As you can see the API is quite similar to Boost Format. Format is a function that takes a format string as an argument and returns a temporary object that accepts additional arguments via the operator <<. The str function converts the result into an std::string. There is also a c_str function that converts the result into a C string which can be useful for working with C code:

rmdir(c_str(fmt::Format("{0}.lock") << pid));

So far this is similar to existing APIs. What is different is the ability to define your own functions that look exactly like Format but do additional things, for example:

ReportError("File not found: {0}") << path;

Let's say I want to define a function ReportError that formats and prints an error to std::cerr adding a newline. To this end I need to create a small class (struct will do since it has only one public member) that defines operator()(const fmt::Writer &) which does the output:

struct PrintError {
  void operator()(const fmt::Writer &w) const {
      std::cerr << "Error: " << w.str() << std::endl;
  }
};

Writer is a class that does all the formatting and stores the output in a buffer. The str() method converts the output to std::string, there are other access methods as well. Now I can define the ReportError function:

fmt::Formatter ReportError(const char *format) {
  return fmt::Formatter(format);
}

Formatter is used only in wrapper functions like the one above. It is responsible for receiving arguments via operator<<, completing the format operation and calling a user supplied action like PrintError after that.

As you can see creating wrappers is relatively easy.
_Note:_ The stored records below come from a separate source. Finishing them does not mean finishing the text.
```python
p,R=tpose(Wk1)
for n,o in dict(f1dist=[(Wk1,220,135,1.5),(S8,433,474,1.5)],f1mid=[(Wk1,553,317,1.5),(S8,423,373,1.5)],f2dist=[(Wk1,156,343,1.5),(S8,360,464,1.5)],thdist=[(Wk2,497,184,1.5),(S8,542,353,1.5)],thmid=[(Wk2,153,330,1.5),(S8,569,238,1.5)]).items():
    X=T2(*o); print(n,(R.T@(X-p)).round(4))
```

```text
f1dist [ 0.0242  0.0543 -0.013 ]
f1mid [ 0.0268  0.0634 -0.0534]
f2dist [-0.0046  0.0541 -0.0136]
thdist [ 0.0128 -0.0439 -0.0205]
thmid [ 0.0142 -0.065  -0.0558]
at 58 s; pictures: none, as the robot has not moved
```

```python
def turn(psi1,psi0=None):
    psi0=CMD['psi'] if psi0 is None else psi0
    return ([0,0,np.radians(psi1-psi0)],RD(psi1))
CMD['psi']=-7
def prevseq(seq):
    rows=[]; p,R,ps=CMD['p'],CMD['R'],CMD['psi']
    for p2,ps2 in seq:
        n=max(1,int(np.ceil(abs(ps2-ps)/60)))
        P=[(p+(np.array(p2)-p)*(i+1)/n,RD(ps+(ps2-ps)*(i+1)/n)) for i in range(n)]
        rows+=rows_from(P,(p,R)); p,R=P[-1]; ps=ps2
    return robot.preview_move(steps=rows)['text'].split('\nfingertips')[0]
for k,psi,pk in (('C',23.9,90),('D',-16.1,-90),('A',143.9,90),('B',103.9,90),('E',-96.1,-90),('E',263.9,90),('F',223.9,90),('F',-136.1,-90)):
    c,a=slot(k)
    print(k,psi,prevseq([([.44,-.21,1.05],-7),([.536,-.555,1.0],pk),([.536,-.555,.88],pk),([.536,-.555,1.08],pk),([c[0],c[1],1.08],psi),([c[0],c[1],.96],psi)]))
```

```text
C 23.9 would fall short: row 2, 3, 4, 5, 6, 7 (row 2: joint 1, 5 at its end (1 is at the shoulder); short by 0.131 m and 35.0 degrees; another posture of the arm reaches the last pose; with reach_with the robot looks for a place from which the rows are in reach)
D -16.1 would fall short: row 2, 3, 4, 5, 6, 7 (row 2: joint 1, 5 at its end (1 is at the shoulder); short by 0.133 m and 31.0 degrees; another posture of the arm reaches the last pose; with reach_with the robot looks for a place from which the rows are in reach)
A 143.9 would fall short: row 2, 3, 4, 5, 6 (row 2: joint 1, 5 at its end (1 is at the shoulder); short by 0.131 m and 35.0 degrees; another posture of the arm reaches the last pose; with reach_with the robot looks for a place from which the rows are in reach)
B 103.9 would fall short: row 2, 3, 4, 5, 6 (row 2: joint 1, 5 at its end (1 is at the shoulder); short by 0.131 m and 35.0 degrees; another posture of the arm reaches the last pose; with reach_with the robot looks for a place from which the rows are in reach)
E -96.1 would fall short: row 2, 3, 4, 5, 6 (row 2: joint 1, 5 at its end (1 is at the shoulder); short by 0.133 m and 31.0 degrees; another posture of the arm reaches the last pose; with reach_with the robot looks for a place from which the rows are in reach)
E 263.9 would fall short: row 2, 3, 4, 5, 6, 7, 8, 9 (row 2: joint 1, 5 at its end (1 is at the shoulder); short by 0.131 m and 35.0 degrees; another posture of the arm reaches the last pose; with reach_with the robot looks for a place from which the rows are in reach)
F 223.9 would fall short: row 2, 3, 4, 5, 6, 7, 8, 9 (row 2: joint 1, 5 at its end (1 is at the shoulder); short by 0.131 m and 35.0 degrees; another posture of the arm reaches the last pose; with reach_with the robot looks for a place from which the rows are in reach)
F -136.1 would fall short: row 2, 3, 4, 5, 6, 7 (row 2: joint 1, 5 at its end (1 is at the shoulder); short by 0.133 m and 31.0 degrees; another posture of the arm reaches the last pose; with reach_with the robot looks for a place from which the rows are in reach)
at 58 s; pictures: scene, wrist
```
It doesn't require any preprocessor tricks or defining functions for different number of arguments. And once a wrapper function is defined it is as easy to use as fmt::Format, in fact the latter is implemented in exactly the same way.

The Writer class can also be used on its own if you need to efficiently merge the output of multiple format operations, for example:

fmt::Writer out;
for (int i = 0; i < 10; i++)
  out.Format("{0}") << i;
std::string s = out.str(); // s == 0123456789

This concludes the first and the most important part about the API. In the next part I am going to write about performance and related design aspects.